NASA’s newest Mars lander, InSight, touched down on the red planet just before 2:54 PM ET on Monday after a six-month voyage from Earth. A livestream of the robot’s arrival on Mars is available at this link, and includes the mission control staff celebrating at NASA’s Jet Propulsion Laboratory in Pasadena, California.
InSight—which stands for Interior Exploration using Seismic Investigations, Geodesy and Heat Transport—landed on target in the Elysium Planitia region of Mars, about 400 miles away from NASA’s Curiosity rover. It hit the Martian atmosphere at 12,000 miles per hour and successfully pulled off its entry, descent, and landing sequence.
This sequence is popularly dubbed “the seven minutes of terror” because it involves several extremely risky maneuvers that could make or break the mission. The lander slammed on its brakes by deploying a parachute, ditched its heat shield, and fired retrorockets that guided it gently to the surface. It took eight minutes for news of a successful landing to be transmitted back to Earth.

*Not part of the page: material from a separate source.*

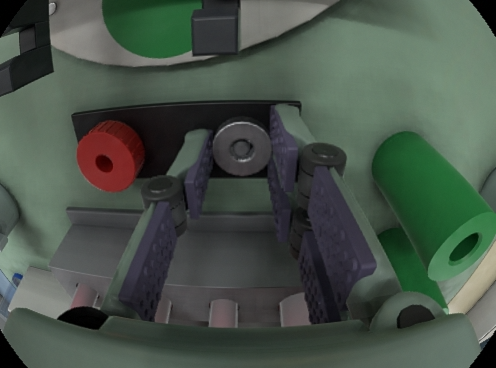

InSight is the first mission to Mars focused on probing the planet’s interior. Though the lander will remain stationary, it will drill five meters (16 feet) deep into the Martian surface—further down than any surface mission before it.

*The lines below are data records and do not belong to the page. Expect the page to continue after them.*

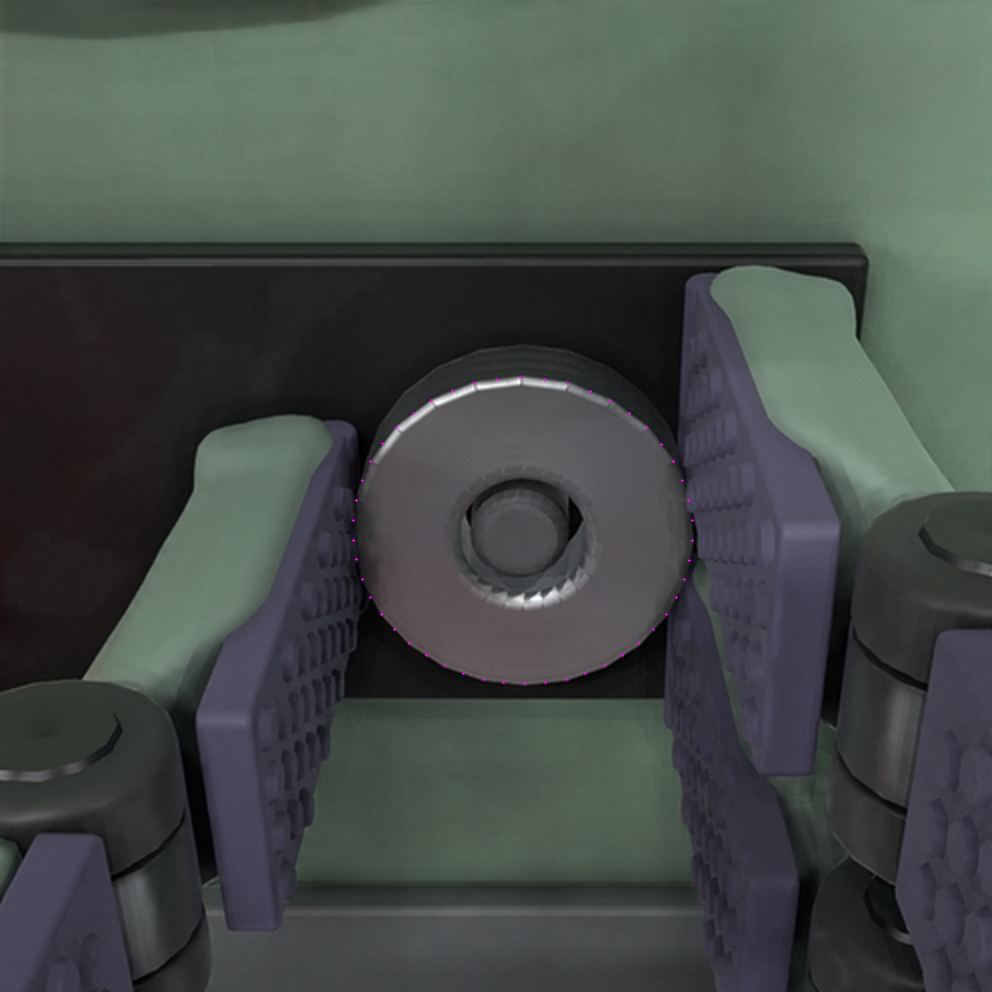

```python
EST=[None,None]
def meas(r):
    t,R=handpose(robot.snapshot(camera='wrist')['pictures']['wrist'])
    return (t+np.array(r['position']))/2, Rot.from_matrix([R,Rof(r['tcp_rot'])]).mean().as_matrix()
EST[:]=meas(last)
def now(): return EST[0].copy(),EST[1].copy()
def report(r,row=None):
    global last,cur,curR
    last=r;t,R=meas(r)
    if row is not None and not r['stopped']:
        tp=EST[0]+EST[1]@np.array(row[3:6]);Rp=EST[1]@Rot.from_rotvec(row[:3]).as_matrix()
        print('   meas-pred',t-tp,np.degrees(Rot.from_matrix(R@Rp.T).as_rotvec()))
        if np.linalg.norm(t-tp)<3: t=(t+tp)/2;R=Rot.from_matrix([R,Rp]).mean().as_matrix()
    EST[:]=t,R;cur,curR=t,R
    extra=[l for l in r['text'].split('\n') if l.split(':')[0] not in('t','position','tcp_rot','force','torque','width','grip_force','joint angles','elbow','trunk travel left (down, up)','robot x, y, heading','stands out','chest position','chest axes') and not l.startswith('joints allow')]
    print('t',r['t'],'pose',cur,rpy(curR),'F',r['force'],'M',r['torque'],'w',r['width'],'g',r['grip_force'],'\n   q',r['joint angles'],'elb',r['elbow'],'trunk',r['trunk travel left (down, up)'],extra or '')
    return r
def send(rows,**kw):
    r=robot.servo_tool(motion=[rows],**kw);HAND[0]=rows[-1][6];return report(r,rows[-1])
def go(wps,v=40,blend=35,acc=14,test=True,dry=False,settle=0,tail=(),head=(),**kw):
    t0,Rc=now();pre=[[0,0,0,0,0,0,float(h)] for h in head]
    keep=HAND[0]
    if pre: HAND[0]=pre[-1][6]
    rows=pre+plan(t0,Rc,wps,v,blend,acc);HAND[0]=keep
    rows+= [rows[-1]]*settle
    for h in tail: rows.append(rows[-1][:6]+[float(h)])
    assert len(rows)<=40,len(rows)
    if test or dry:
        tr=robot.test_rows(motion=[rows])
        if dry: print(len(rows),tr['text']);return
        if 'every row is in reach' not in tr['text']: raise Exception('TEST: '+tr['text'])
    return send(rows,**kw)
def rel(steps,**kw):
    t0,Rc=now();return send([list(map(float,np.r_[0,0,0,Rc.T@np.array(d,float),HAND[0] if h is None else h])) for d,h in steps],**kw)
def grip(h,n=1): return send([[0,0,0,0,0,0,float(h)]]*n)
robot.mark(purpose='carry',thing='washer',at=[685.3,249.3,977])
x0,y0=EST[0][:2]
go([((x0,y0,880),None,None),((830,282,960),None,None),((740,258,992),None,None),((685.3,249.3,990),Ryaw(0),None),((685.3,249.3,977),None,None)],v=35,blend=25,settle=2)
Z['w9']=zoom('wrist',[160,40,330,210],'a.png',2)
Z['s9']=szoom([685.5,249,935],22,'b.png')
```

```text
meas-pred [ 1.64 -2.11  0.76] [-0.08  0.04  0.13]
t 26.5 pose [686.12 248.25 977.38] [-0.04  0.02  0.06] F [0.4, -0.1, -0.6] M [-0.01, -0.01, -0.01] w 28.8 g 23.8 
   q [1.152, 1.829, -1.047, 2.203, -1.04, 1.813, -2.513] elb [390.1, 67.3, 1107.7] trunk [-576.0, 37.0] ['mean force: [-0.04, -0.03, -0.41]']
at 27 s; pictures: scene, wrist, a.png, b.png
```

To accomplish this feat, the lander will deploy a small probe nicknamed “the mole.” Powered by a spring mechanism, the probe will hammer out a hole in half-meter increments until it hits bedrock beneath the rocky outer layer of Mars’ surface. As it descends, the mole will measure the heat emanating from the planet’s interior.

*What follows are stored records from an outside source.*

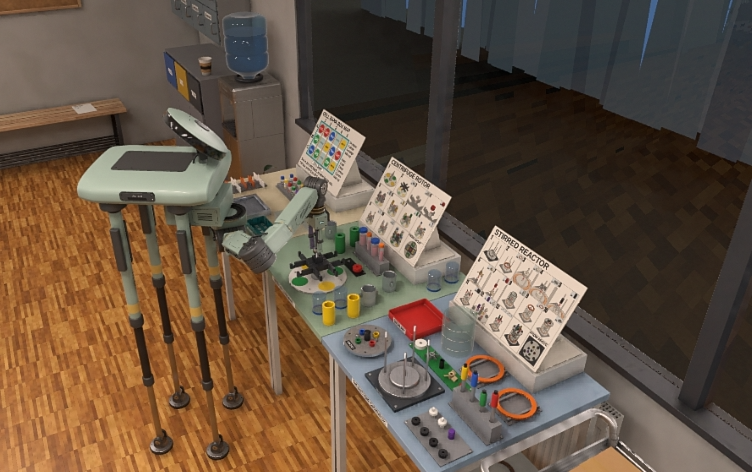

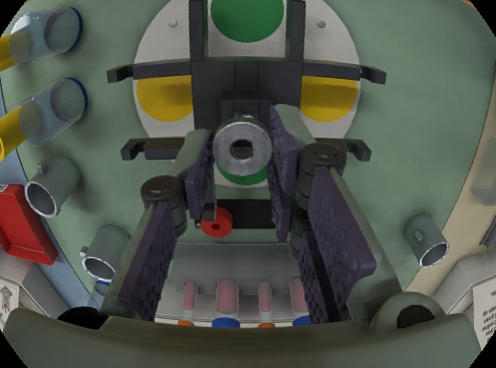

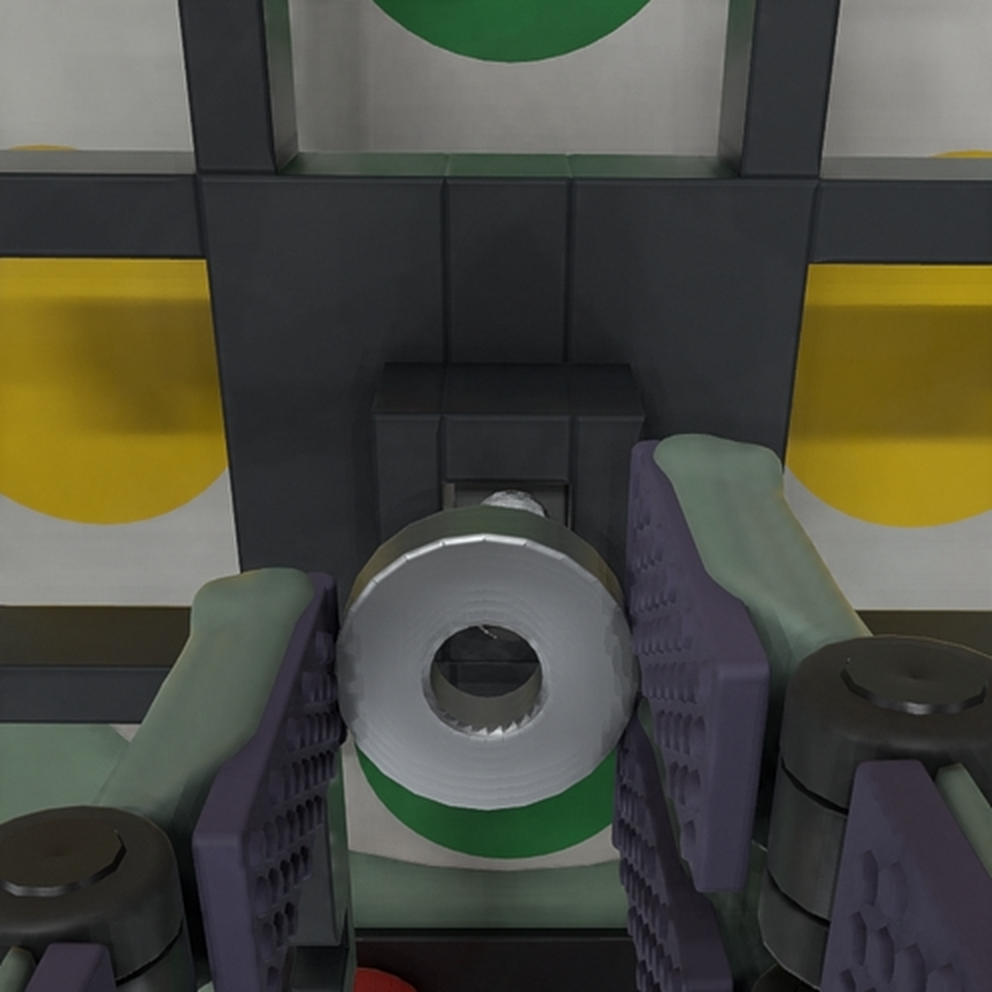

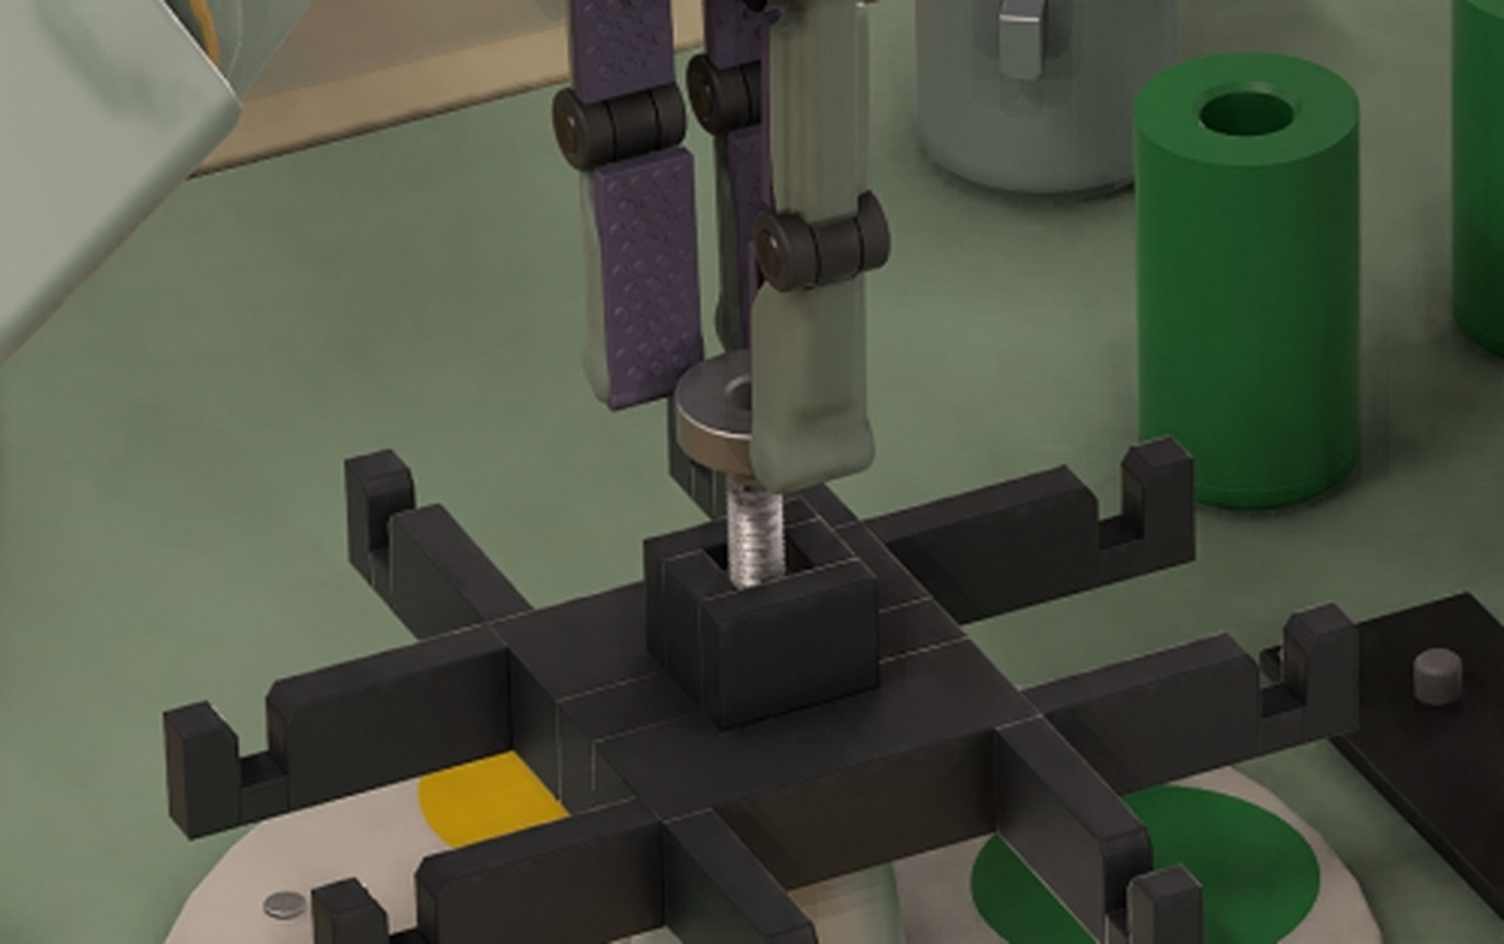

We know Mars is colder than Earth, but patterns of heat flow can reveal whether the planet is an efficient thermal conductor or not, and that helps scientists understand its interior composition.
InSight will also deploy a precision seismometer called the Seismic Experiment for Interior Structure (SEIS). The lander’s robotic arm will place SEIS on the surface, where it will listen for “Marsquakes” and other geological activity. Marsquakes are similar to earthquakes on our own world, though they are less frequent due to the absence of significant tectonic movement on Mars.
Ancient fault lines and asteroid impacts send seismic waves surging through Mars, which SEIS can detect and measure. These readings are like indirect snapshots of the Martian interior, and contain information about its structure and composition.
InSight is also equipped with two cameras, a weather sensor, a retroreflector, magnetometers, and the Rotation and Interior Structure Experiment (RISE), which will study Mars’ innermost core by measuring its rotational wobble. The robot is projected to examine the Martian interior for at least two years.
Be sure to send the InSight team some good vibes today as the lander adjusts to its new home.